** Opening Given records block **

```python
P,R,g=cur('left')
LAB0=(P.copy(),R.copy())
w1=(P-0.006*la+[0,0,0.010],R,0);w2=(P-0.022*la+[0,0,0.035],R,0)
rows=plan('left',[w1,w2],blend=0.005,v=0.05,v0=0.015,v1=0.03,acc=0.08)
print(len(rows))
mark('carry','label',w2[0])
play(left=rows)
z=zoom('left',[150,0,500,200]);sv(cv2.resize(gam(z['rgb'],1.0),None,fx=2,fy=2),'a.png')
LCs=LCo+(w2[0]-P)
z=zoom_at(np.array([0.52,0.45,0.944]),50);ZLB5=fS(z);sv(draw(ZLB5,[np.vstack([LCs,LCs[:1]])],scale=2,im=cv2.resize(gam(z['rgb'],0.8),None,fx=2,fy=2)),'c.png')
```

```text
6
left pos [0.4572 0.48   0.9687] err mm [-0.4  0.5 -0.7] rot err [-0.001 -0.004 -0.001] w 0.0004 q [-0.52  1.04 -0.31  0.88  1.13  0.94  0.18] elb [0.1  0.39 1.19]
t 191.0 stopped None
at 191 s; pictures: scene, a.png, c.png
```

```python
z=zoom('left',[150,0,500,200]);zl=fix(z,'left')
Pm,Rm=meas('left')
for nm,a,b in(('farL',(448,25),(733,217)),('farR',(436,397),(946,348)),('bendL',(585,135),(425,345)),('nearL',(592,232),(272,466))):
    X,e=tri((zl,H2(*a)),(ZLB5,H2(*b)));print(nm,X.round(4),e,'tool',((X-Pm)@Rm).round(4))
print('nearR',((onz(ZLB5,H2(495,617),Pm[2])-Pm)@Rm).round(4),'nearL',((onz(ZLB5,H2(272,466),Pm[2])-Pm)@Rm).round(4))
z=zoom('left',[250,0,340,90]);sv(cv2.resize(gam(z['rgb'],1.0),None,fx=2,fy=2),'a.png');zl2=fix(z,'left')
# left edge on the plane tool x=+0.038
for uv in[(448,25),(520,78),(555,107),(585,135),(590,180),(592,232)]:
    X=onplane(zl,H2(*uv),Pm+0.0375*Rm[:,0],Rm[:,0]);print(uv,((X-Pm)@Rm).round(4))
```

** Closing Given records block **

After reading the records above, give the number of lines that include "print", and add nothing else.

4